Однако он начал процесс против Каддихорнов, претендовавших на титул Джареда и Кэтрин. Он боролся за детей, которые были слишком напуганы, чтобы отстаивать собственные права. И заплатил за это жизнью.

Кэтрин прижала к груди сверток с бумагами. Каддихорны убили ее дорогого учителя. И это – ее вина. Если бы не они с Джаредом, директор Данн был бы жив. Горе, гнев, сознание вины нещадно терзали сердце девушки.

Отмщение. Она жаждала отмщения, жаждала насладиться им. Каддихорны слишком долго оставались безнаказанными.

О, если бы, подобно Маркусу, она могла действовать решительно и отстоять справедливость. Если бы она нашла способ…

Боже всемогущий! У нее осталось меньше семи дней, чтобы достать деньги для Уинстонов, иначе Джареда арестуют. И тогда их претензии на титул вообще перестанут иметь смысл, ведь Джаред не сможет заявить о своих правах из тюрьмы или, страшнее того, от подножия виселицы.

«Если бы Каддихорны не забрали себе наше наследство, деньги не были бы такой проблемой», – с горечью подумала Кэтрин. «На нашу долю выпало слишком много испытаний. При каждом удобном случае Каддихорны пытались нас убить, обокрасть, обмануть, так пусть они испытают то же, что испытывали мы! Пусть они сами станут жертвами!»

Однако перспектива привлечь Каддихорнов к суду была столь сомнительна, что Кэтрин обреченно опустила голову. Ее подбородок уперся во что-то твердое. «Дневник Вора с плошади Робинсон!»

Эта мысль осенила девушку настолько своевременно, что, казалось, ее подсказало само провидение. Дневник словно прислали с небес, чтобы спасти Кэтрин.

Однако удостовериться в подлинности дневника можно было одним-единственным способом, только так можно было быстро достать деньги, чтобы спасти брата.
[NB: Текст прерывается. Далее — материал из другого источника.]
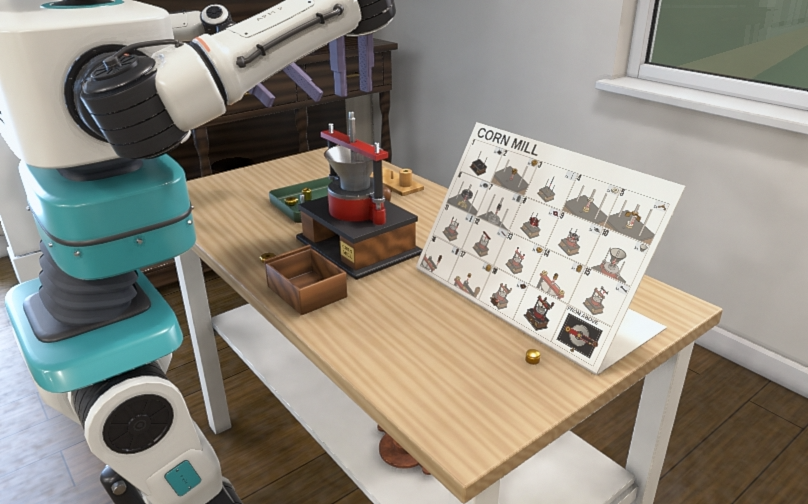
Но посмеет ли она? И вообще, возможно ли такое?

«Наши сомнения гибельны для нас, ибо, опасаясь действовать, мы не достигаем многих блестящих целей», – вслух процитировала она слова кого-то из великих.

Кроме того, в самом дневнике говорилось, что главное в жизни – это ум и сообразительность.
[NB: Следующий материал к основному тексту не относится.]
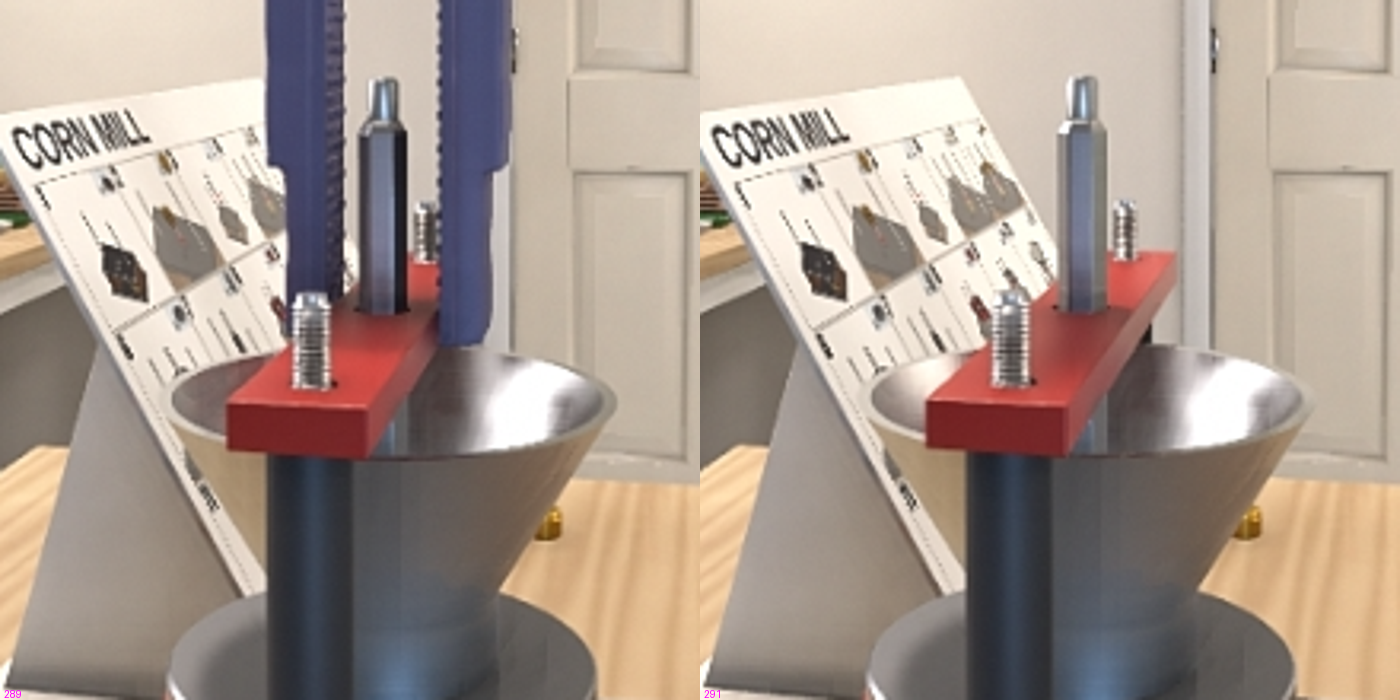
Дом, где обитали Каддихорны, был когда-то резиденцией семьи Кэтрин, и она в деталях помнила его изнутри. Она помнила, в какой комнате спал каждый из домочадцев, так же хорошо, как и о событиях того страшного дня, когда Каддихорны вторглись в их семейное гнездо.

Кэтрин никогда не забудет, с каким бессильным гневом она следила за леди Фредерикой, которая примеряла бесценные материнские украшения, которые были завещаны самой Кэтрин.

– Эти украшения предназначены для женщины, а не для ребенка, – презрительно фыркала леди. Именно в тот момент Кэтрин поняла: леди Фредерика никогда не допустит, чтобы мамины жемчужные ожерелья коснулись шеи дочери.

Когда леди Каддихорн ложилась спать, она всегда клала драгоценности под подушку. И Кэтрин могла поклясться, что Фредерика до сих пор не изменила своей привычке. Поэтому отыскать сокровища не составит труда.

Итак, Кэтрин обладает достаточной сообразительностью, остается только проверить ее на практике, и дневник поможет ей в этом. Только бы он не обманул ее ожиданий!

От этого зависят их жизни – ее и Джареда.